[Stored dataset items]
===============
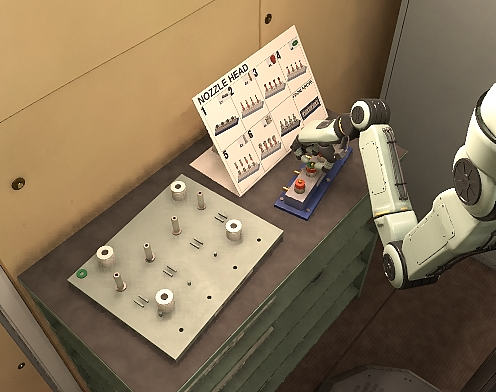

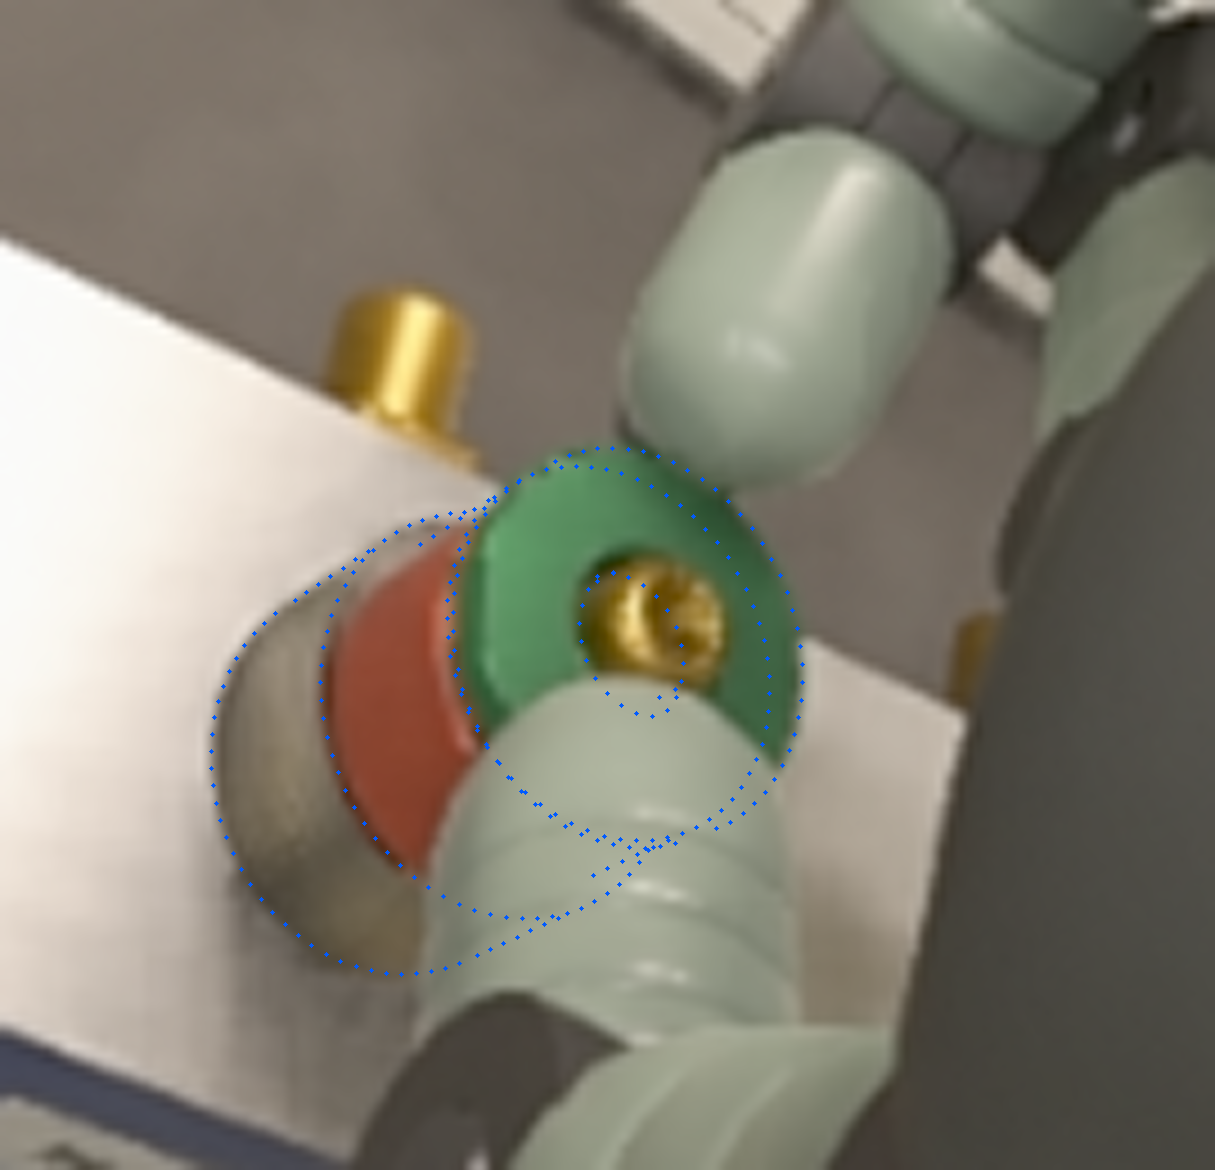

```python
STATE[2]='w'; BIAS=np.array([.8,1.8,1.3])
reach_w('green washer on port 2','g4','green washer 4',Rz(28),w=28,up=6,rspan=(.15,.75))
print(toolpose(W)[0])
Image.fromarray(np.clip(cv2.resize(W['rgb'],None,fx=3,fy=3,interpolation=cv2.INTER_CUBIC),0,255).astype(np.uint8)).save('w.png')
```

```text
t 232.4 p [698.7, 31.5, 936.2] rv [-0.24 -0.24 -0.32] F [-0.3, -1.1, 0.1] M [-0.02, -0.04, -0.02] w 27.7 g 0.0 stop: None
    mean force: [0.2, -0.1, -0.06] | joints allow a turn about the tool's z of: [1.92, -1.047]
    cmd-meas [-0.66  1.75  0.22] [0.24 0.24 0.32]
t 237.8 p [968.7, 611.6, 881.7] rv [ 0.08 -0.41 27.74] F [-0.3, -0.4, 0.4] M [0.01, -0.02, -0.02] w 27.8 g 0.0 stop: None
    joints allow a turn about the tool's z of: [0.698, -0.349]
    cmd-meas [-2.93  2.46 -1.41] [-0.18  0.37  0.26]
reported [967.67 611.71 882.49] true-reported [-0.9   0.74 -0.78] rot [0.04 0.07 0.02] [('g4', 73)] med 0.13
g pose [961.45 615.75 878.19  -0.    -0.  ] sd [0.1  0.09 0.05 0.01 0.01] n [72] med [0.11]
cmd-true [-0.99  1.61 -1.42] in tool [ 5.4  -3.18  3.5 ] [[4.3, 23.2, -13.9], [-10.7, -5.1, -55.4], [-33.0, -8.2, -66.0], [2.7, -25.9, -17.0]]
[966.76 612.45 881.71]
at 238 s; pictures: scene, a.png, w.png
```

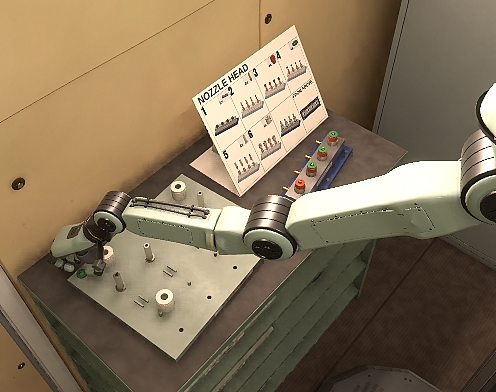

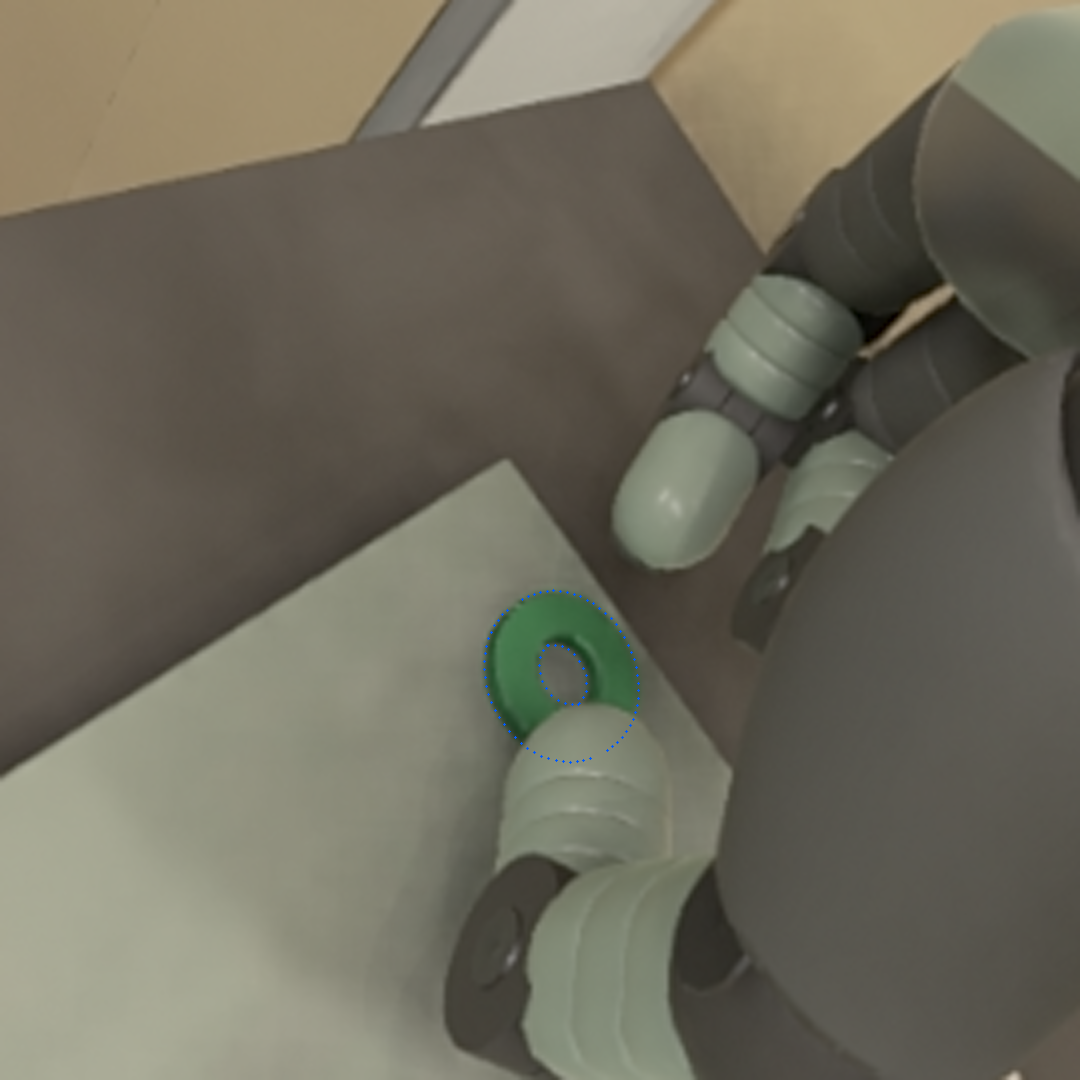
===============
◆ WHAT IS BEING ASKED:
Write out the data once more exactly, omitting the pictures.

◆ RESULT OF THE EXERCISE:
```python
STATE[2]='w'; BIAS=np.array([.8,1.8,1.3])
reach_w('green washer on port 2','g4','green washer 4',Rz(28),w=28,up=6,rspan=(.15,.75))
print(toolpose(W)[0])
Image.fromarray(np.clip(cv2.resize(W['rgb'],None,fx=3,fy=3,interpolation=cv2.INTER_CUBIC),0,255).astype(np.uint8)).save('w.png')
```

```text
t 232.4 p [698.7, 31.5, 936.2] rv [-0.24 -0.24 -0.32] F [-0.3, -1.1, 0.1] M [-0.02, -0.04, -0.02] w 27.7 g 0.0 stop: None
    mean force: [0.2, -0.1, -0.06] | joints allow a turn about the tool's z of: [1.92, -1.047]
    cmd-meas [-0.66  1.75  0.22] [0.24 0.24 0.32]
t 237.8 p [968.7, 611.6, 881.7] rv [ 0.08 -0.41 27.74] F [-0.3, -0.4, 0.4] M [0.01, -0.02, -0.02] w 27.8 g 0.0 stop: None
    joints allow a turn about the tool's z of: [0.698, -0.349]
    cmd-meas [-2.93  2.46 -1.41] [-0.18  0.37  0.26]
reported [967.67 611.71 882.49] true-reported [-0.9   0.74 -0.78] rot [0.04 0.07 0.02] [('g4', 73)] med 0.13
g pose [961.45 615.75 878.19  -0.    -0.  ] sd [0.1  0.09 0.05 0.01 0.01] n [72] med [0.11]
cmd-true [-0.99  1.61 -1.42] in tool [ 5.4  -3.18  3.5 ] [[4.3, 23.2, -13.9], [-10.7, -5.1, -55.4], [-33.0, -8.2, -66.0], [2.7, -25.9, -17.0]]
[966.76 612.45 881.71]
at 238 s; pictures: scene, a.png, w.png
```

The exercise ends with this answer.